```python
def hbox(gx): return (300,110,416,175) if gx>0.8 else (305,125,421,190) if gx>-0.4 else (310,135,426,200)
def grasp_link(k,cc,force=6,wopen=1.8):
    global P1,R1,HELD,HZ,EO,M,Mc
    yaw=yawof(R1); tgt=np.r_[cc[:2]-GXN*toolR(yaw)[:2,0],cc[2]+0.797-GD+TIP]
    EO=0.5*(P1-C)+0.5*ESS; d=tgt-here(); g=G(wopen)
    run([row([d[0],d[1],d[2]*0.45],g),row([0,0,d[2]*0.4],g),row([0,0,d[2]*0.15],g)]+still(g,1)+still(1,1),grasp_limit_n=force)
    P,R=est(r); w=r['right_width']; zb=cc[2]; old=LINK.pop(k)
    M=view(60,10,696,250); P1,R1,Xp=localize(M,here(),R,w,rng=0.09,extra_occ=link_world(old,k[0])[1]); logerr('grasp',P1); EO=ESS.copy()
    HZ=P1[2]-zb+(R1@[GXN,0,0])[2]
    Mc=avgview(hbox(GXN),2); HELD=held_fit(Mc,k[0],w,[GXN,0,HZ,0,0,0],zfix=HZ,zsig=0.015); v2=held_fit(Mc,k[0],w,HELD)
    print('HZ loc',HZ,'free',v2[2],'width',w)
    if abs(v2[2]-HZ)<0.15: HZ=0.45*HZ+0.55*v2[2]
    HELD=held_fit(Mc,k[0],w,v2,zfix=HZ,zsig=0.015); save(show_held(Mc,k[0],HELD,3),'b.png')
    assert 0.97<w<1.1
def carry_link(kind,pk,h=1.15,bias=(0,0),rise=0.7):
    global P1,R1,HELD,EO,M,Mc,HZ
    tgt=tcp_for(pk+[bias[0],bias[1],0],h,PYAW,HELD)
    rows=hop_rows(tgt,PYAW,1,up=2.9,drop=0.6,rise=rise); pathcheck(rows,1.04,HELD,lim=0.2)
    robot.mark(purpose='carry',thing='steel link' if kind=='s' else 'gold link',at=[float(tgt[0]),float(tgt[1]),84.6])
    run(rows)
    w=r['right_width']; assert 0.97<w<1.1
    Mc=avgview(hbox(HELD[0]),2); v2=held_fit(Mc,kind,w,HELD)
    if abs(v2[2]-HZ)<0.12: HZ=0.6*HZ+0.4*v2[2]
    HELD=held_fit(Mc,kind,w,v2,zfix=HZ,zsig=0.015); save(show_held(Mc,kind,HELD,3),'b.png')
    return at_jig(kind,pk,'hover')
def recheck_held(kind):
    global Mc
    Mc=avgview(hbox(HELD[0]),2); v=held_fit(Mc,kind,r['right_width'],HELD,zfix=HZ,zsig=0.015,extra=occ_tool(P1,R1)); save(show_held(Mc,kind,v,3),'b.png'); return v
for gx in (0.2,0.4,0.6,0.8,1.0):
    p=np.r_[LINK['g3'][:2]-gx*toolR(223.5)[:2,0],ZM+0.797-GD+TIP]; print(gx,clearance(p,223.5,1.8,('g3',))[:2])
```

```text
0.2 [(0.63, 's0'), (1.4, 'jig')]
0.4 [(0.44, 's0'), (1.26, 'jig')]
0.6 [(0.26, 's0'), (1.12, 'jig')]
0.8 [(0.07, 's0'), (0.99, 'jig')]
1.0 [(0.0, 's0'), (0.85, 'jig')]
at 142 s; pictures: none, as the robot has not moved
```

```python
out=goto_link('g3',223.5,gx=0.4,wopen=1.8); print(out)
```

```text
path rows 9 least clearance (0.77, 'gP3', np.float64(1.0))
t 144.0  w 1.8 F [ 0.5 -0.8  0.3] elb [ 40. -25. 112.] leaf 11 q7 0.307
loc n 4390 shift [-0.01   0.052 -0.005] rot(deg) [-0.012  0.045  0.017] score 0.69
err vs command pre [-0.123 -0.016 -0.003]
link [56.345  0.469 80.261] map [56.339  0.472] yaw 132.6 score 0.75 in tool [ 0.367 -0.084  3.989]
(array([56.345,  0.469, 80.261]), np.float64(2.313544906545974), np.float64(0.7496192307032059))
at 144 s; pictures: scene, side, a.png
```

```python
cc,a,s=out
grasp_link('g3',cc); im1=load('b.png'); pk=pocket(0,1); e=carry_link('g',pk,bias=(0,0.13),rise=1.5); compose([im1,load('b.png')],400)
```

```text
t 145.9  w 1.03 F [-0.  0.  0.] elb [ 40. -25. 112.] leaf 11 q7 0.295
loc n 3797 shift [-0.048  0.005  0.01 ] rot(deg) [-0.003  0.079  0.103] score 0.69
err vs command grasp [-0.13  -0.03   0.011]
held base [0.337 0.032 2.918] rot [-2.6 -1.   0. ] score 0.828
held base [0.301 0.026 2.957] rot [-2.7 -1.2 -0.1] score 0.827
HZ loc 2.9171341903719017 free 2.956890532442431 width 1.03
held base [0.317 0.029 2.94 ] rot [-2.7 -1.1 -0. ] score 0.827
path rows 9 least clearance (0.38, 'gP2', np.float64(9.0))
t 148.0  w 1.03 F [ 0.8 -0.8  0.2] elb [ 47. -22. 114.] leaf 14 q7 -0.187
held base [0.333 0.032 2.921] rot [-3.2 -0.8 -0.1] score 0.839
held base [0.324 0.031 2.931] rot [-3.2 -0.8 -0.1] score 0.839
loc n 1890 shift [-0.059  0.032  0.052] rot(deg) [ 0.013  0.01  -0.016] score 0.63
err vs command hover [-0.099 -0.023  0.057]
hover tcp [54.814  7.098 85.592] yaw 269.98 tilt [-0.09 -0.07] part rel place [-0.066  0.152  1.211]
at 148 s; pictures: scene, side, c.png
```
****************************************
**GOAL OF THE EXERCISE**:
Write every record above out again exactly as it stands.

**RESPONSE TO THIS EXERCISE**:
```python
def hbox(gx): return (300,110,416,175) if gx>0.8 else (305,125,421,190) if gx>-0.4 else (310,135,426,200)
def grasp_link(k,cc,force=6,wopen=1.8):
    global P1,R1,HELD,HZ,EO,M,Mc
    yaw=yawof(R1); tgt=np.r_[cc[:2]-GXN*toolR(yaw)[:2,0],cc[2]+0.797-GD+TIP]
    EO=0.5*(P1-C)+0.5*ESS; d=tgt-here(); g=G(wopen)
    run([row([d[0],d[1],d[2]*0.45],g),row([0,0,d[2]*0.4],g),row([0,0,d[2]*0.15],g)]+still(g,1)+still(1,1),grasp_limit_n=force)
    P,R=est(r); w=r['right_width']; zb=cc[2]; old=LINK.pop(k)
    M=view(60,10,696,250); P1,R1,Xp=localize(M,here(),R,w,rng=0.09,extra_occ=link_world(old,k[0])[1]); logerr('grasp',P1); EO=ESS.copy()
    HZ=P1[2]-zb+(R1@[GXN,0,0])[2]
    Mc=avgview(hbox(GXN),2); HELD=held_fit(Mc,k[0],w,[GXN,0,HZ,0,0,0],zfix=HZ,zsig=0.015); v2=held_fit(Mc,k[0],w,HELD)
    print('HZ loc',HZ,'free',v2[2],'width',w)
    if abs(v2[2]-HZ)<0.15: HZ=0.45*HZ+0.55*v2[2]
    HELD=held_fit(Mc,k[0],w,v2,zfix=HZ,zsig=0.015); save(show_held(Mc,k[0],HELD,3),'b.png')
    assert 0.97<w<1.1
def carry_link(kind,pk,h=1.15,bias=(0,0),rise=0.7):
    global P1,R1,HELD,EO,M,Mc,HZ
    tgt=tcp_for(pk+[bias[0],bias[1],0],h,PYAW,HELD)
    rows=hop_rows(tgt,PYAW,1,up=2.9,drop=0.6,rise=rise); pathcheck(rows,1.04,HELD,lim=0.2)
    robot.mark(purpose='carry',thing='steel link' if kind=='s' else 'gold link',at=[float(tgt[0]),float(tgt[1]),84.6])
    run(rows)
    w=r['right_width']; assert 0.97<w<1.1
    Mc=avgview(hbox(HELD[0]),2); v2=held_fit(Mc,kind,w,HELD)
    if abs(v2[2]-HZ)<0.12: HZ=0.6*HZ+0.4*v2[2]
    HELD=held_fit(Mc,kind,w,v2,zfix=HZ,zsig=0.015); save(show_held(Mc,kind,HELD,3),'b.png')
    return at_jig(kind,pk,'hover')
def recheck_held(kind):
    global Mc
    Mc=avgview(hbox(HELD[0]),2); v=held_fit(Mc,kind,r['right_width'],HELD,zfix=HZ,zsig=0.015,extra=occ_tool(P1,R1)); save(show_held(Mc,kind,v,3),'b.png'); return v
for gx in (0.2,0.4,0.6,0.8,1.0):
    p=np.r_[LINK['g3'][:2]-gx*toolR(223.5)[:2,0],ZM+0.797-GD+TIP]; print(gx,clearance(p,223.5,1.8,('g3',))[:2])
```

```text
0.2 [(0.63, 's0'), (1.4, 'jig')]
0.4 [(0.44, 's0'), (1.26, 'jig')]
0.6 [(0.26, 's0'), (1.12, 'jig')]
0.8 [(0.07, 's0'), (0.99, 'jig')]
1.0 [(0.0, 's0'), (0.85, 'jig')]
at 142 s; pictures: none, as the robot has not moved
```

```python
out=goto_link('g3',223.5,gx=0.4,wopen=1.8); print(out)
```

```text
path rows 9 least clearance (0.77, 'gP3', np.float64(1.0))
t 144.0  w 1.8 F [ 0.5 -0.8  0.3] elb [ 40. -25. 112.] leaf 11 q7 0.307
loc n 4390 shift [-0.01   0.052 -0.005] rot(deg) [-0.012  0.045  0.017] score 0.69
err vs command pre [-0.123 -0.016 -0.003]
link [56.345  0.469 80.261] map [56.339  0.472] yaw 132.6 score 0.75 in tool [ 0.367 -0.084  3.989]
(array([56.345,  0.469, 80.261]), np.float64(2.313544906545974), np.float64(0.7496192307032059))
at 144 s; pictures: scene, side, a.png
```

```python
cc,a,s=out
grasp_link('g3',cc); im1=load('b.png'); pk=pocket(0,1); e=carry_link('g',pk,bias=(0,0.13),rise=1.5); compose([im1,load('b.png')],400)
```

```text
t 145.9  w 1.03 F [-0.  0.  0.] elb [ 40. -25. 112.] leaf 11 q7 0.295
loc n 3797 shift [-0.048  0.005  0.01 ] rot(deg) [-0.003  0.079  0.103] score 0.69
err vs command grasp [-0.13  -0.03   0.011]
held base [0.337 0.032 2.918] rot [-2.6 -1.   0. ] score 0.828
held base [0.301 0.026 2.957] rot [-2.7 -1.2 -0.1] score 0.827
HZ loc 2.9171341903719017 free 2.956890532442431 width 1.03
held base [0.317 0.029 2.94 ] rot [-2.7 -1.1 -0. ] score 0.827
path rows 9 least clearance (0.38, 'gP2', np.float64(9.0))
t 148.0  w 1.03 F [ 0.8 -0.8  0.2] elb [ 47. -22. 114.] leaf 14 q7 -0.187
held base [0.333 0.032 2.921] rot [-3.2 -0.8 -0.1] score 0.839
held base [0.324 0.031 2.931] rot [-3.2 -0.8 -0.1] score 0.839
loc n 1890 shift [-0.059  0.032  0.052] rot(deg) [ 0.013  0.01  -0.016] score 0.63
err vs command hover [-0.099 -0.023  0.057]
hover tcp [54.814  7.098 85.592] yaw 269.98 tilt [-0.09 -0.07] part rel place [-0.066  0.152  1.211]
at 148 s; pictures: scene, side, c.png
```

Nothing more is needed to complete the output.